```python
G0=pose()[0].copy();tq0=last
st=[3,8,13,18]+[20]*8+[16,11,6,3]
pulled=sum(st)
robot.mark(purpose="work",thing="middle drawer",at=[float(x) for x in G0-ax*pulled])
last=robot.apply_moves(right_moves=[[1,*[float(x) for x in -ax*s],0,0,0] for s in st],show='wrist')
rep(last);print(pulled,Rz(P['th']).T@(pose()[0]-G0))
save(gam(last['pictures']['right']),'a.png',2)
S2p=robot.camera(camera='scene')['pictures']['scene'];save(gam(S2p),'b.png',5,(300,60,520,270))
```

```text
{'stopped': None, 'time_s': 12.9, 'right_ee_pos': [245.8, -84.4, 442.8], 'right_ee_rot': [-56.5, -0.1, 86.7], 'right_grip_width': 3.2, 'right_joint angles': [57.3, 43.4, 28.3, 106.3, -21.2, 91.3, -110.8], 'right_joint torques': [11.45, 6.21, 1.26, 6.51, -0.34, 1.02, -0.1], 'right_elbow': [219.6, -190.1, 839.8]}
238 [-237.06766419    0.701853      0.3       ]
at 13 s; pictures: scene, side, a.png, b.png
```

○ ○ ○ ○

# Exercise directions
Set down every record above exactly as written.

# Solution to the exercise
```python
G0=pose()[0].copy();tq0=last
st=[3,8,13,18]+[20]*8+[16,11,6,3]
pulled=sum(st)
robot.mark(purpose="work",thing="middle drawer",at=[float(x) for x in G0-ax*pulled])
last=robot.apply_moves(right_moves=[[1,*[float(x) for x in -ax*s],0,0,0] for s in st],show='wrist')
rep(last);print(pulled,Rz(P['th']).T@(pose()[0]-G0))
save(gam(last['pictures']['right']),'a.png',2)
S2p=robot.camera(camera='scene')['pictures']['scene'];save(gam(S2p),'b.png',5,(300,60,520,270))
```

```text
{'stopped': None, 'time_s': 12.9, 'right_ee_pos': [245.8, -84.4, 442.8], 'right_ee_rot': [-56.5, -0.1, 86.7], 'right_grip_width': 3.2, 'right_joint angles': [57.3, 43.4, 28.3, 106.3, -21.2, 91.3, -110.8], 'right_joint torques': [11.45, 6.21, 1.26, 6.51, -0.34, 1.02, -0.1], 'right_elbow': [219.6, -190.1, 839.8]}
238 [-237.06766419    0.701853      0.3       ]
at 13 s; pictures: scene, side, a.png, b.png
```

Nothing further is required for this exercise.